All at the same time, Fred Wilpon’s ownership is being sunset in favor of hedge fund manager Steve Cohen, who will buy a majority share of the team over the next few years. Cohen is infamously known as the center of SAC Capital’s wide-reaching SEC investigation that resulted in a record $1.8 billion in penalties for insider trading, yet Cohen avoided jail time. Oh yeah, and wasn’t that Edwin Díaz guy—and the trade for him—a total disaster?
If there’s anything that would preclude the Mets from achieving what the FanGraphs depth chart says they can, it’s one-million-percent themselves. The team made a couple of shrewd moves in the offseason; despite losing Zack Wheeler to the Phillies, they signed Rick Porcello, who should be competent enough as a fifth starter. They also signed Dellin Betances on a bounce-back deal, and that kind of bounce-back would be sorely needed for a relief core that ranked in the back third of the pack.
Yet many of the elements that made the team so absolutely insufferable to watch, from 10,000 feet, are still in place. The Wilpons are still ownership, technically, and as mentioned before, they are ceding control to someone with questionable business ethics that MLB seems primed to rubber stamp approval as an owner.
The General Manager is still the same, and combining his existing conflicts of interest with his current players along with the recent history of under-cutting the manager doesn’t exactly bode well.

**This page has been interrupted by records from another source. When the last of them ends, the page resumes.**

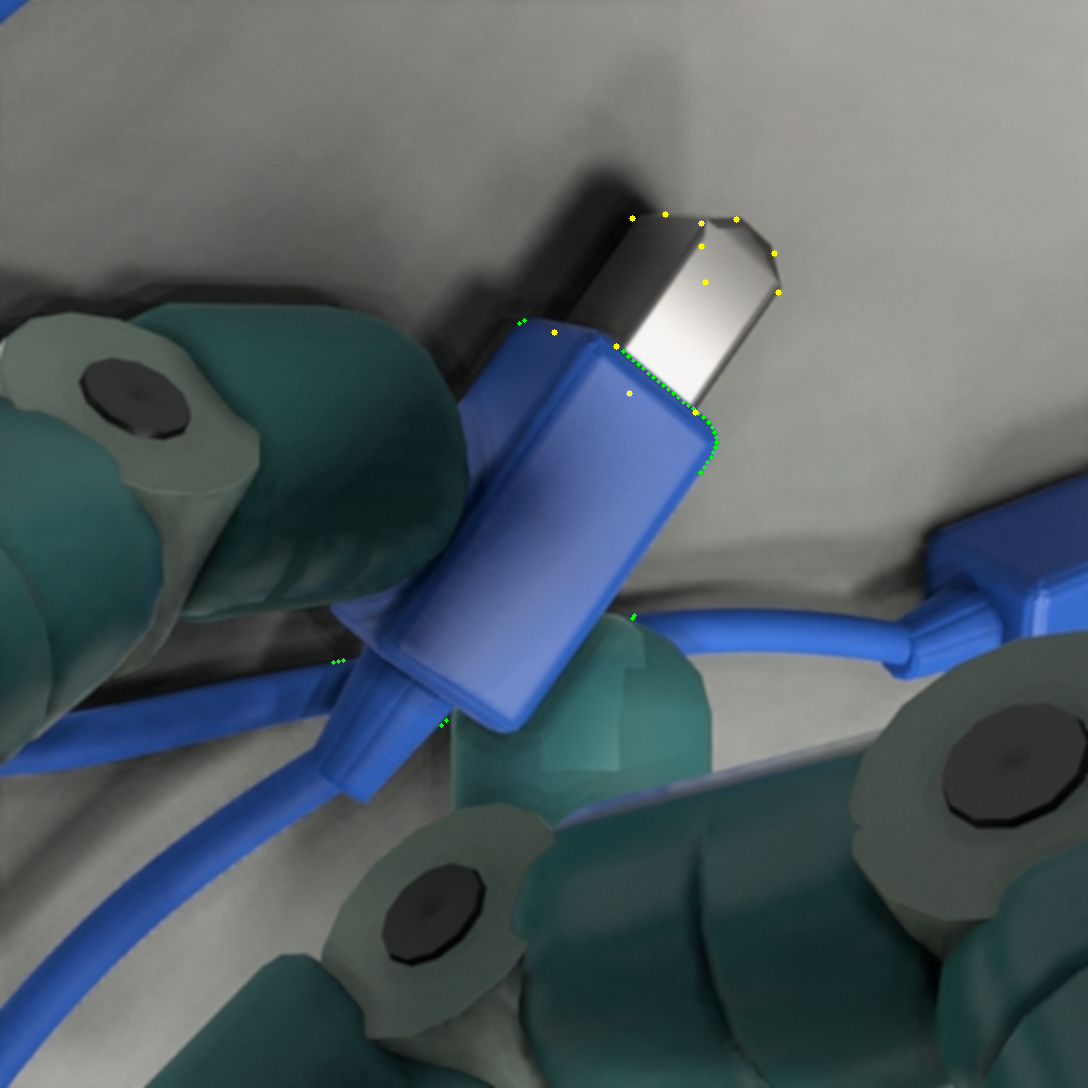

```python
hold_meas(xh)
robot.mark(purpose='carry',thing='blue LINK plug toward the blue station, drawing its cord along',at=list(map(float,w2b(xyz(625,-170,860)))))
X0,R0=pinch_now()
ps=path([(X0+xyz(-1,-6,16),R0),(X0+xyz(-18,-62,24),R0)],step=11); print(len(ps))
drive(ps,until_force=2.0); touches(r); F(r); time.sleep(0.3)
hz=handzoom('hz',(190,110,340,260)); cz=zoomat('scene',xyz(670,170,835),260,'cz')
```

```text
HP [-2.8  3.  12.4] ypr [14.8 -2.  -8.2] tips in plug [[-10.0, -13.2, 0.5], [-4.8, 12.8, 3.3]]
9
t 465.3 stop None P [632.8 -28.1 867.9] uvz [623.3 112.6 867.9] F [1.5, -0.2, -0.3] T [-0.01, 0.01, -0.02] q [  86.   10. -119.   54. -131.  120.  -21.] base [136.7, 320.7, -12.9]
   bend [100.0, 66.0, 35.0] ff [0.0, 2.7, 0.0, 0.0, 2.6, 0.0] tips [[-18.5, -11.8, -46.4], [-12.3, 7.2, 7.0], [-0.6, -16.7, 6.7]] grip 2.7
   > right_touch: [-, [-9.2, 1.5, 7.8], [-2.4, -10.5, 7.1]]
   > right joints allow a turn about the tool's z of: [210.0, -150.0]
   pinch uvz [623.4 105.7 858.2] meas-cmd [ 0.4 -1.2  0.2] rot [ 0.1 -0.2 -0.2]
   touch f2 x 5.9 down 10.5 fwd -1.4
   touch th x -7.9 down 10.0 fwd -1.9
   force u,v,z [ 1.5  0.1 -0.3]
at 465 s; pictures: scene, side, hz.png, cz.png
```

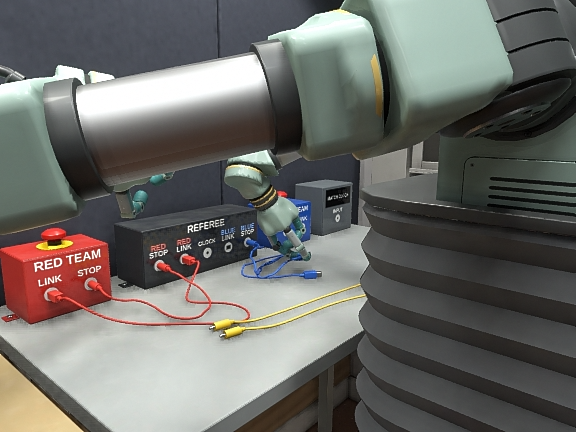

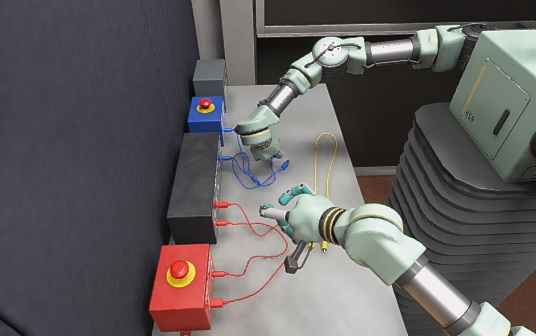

While Carlos Beltran could be a nice change—and I’ll include the massive footnote that he could also be implicated in the wide-reaching Astros cheating scandal—there is nothing stopping Van Wagenen from eroding any authority he actually has or builds. And while some of his moves have been the kind of go-for-it deals the team should make, like the trade for Marcus Stroman, others, like the trade that sent Jarred Kelenic to the Mariners for a recently-poor Díaz and an aging Robinson Cano, could be seen as erratic and not well-thought-out.
Ultimately, the pieces are all there, and despite just a couple of small moves so far this offseason, FanGraphs still gives them a median estimate of 92 wins next year, largely because of their excellent pitching and new young stars. Maybe a Mets fan can’t trust the front office to improve the team, nor can they count on Beltran solving all of the clubhouse troubles. At the very least, they can hope they don’t get in the way.